La actividad política de los cristianos es un tema de actualidad. En la Iglesia latinoamericana ha existido y existe todavía una conciencia más o menos fuerte de la oportunidad y de la necesidad del compromiso político. Algo de esto es también constatable en el Paraguay donde no pocos cristianos -laicos, sacerdotes, religiosos, obispos, etc- se toman muy en serio esta realidad. Por otro lado, en nuestro caso también tropezamos con el hecho escandaloso de ser, al mismo tiempo, un país todavía mayoritariamente católico y, a la par, uno de los más corruptos del mundo. ¿Qué nos dice esta dolorosa realidad sobre nuestra identidad y misión evangelizadora?.

 Oscar L. Martín sj


Quiero proponer algunas reflexiones de carácter general en torno a la responsabilidad política del cristianismo; ahondar en algunos aspectos acerca de por dónde podría encaminarse un aporte específico nuestro, entre otros también necesarios. Lo que señalo como propuesta es que la encarnación de la fe a la manera de Jesús nos exige como Iglesia vivir en comunidades cristianas, no solamente capaces de situarse y actuar en el ámbito social, político, económico, etc., sino también forjadoras de espacios nuevos de libertad en donde lo definitivo se viva de hecho, aunque sea de modo germinal, como brote pequeño, imperceptible para las mayorías.

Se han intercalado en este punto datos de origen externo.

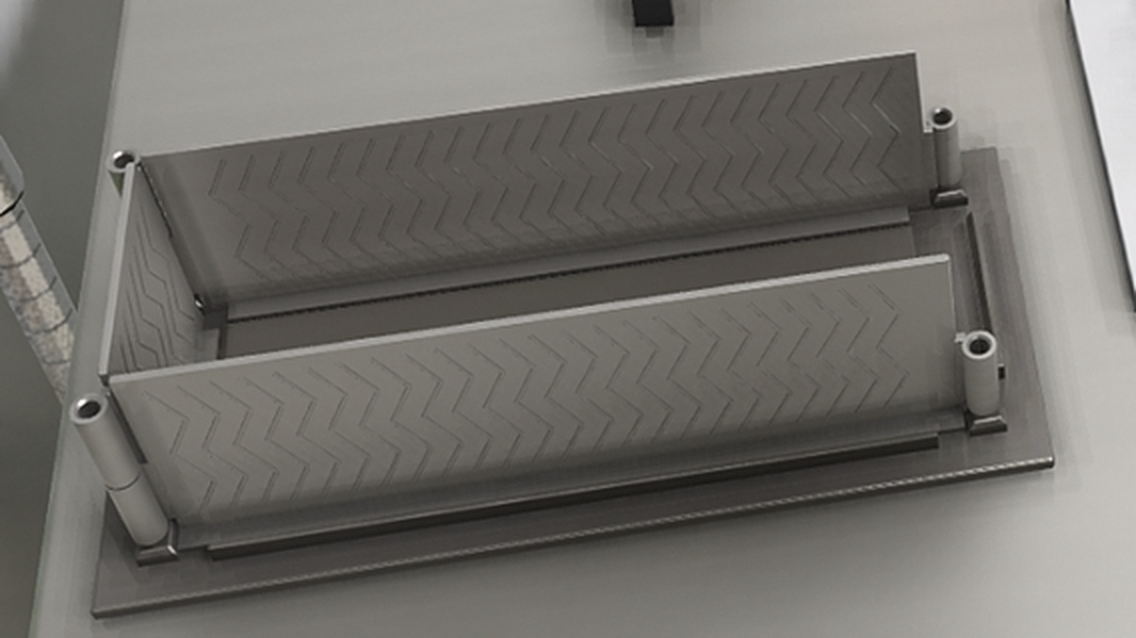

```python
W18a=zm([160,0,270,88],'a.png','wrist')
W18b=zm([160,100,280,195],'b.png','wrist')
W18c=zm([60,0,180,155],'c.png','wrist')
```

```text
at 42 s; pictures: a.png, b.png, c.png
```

No es de mi interés indagar cuán lejos o cerca estamos como Iglesia de esta vivencia. Sí llamar la atención acerca de que, como cristianos, tenemos un llamado a contemplar y vivir la novedad que Dios ha sembrado, a acogerla y comprometernos con ella para compartirla con todos los hombres. Esto, que es don y tarea, es propio de comunidades ‘esforzadas’, abiertas a dejarse conducir, sin adelantarse al Espíritu. Comunidades que, por tanto, se saben necesaria y gozosamente amigas de la cruz del Señor y de la Vida abundante que brota de ella.

1. Fe y encarnación: algunos rasgos del caminar en nuestro siglo

Desde la perspectiva cristiana, uno de los grandes dinamismos que atraviesa nuestro siglo XX es la profunda captación de la importancia de la dimensión encarnatoria de la fe. Ya desde los años veinte la teología europea y diversos grupos (como el Movimiento Protestante, el denominado “Socialismo Religioso”, los “Cristianos por el Socialismo”, etc), van tomando una incipiente conciencia de que la fe se vive en la realidad temporal. Una fe que no toma en cuenta los desafíos sociales y políticos, es una fe que está fuera del mundo. Los “movimientos especializados de pastoral”, como la JOC, la HOAC, la JEC, ACCION CATOLICA, vuelven a insistir en que lo propio del cristiano es vivir la encarnación.

Esta constatación progresiva de que la fe y a Dios se le descubre en medio del mundo tiene su culmen en el Vaticano II. En el Concilio la Iglesia hace un verdadero esfuerzo por dejar de preocuparse de sí misma para retomar el interés y el diálogo con la sociedad. Al descubrirse como “sacramento” para el mundo se dice a sí misma que su naturaleza y su misión es el servicio a todos los hombres. Reconoce con dolor que la separación entre la fe y la vida ha sido uno de los más graves errores cometidos por los cristianos en nuestra época. 

No duda en señalar que “el cristiano que falta a sus obligaciones temporales, falta a sus deberes con el prójimo; falta... a sus obligaciones para con Dios y pone en peligro su eterna salvación”  (Const. Gaudium et Spes n. 43).  Se subraya que los miembros de la Iglesia están llamados a evangelizar la totalidad de la existencia humana, incluida la dimensión política. 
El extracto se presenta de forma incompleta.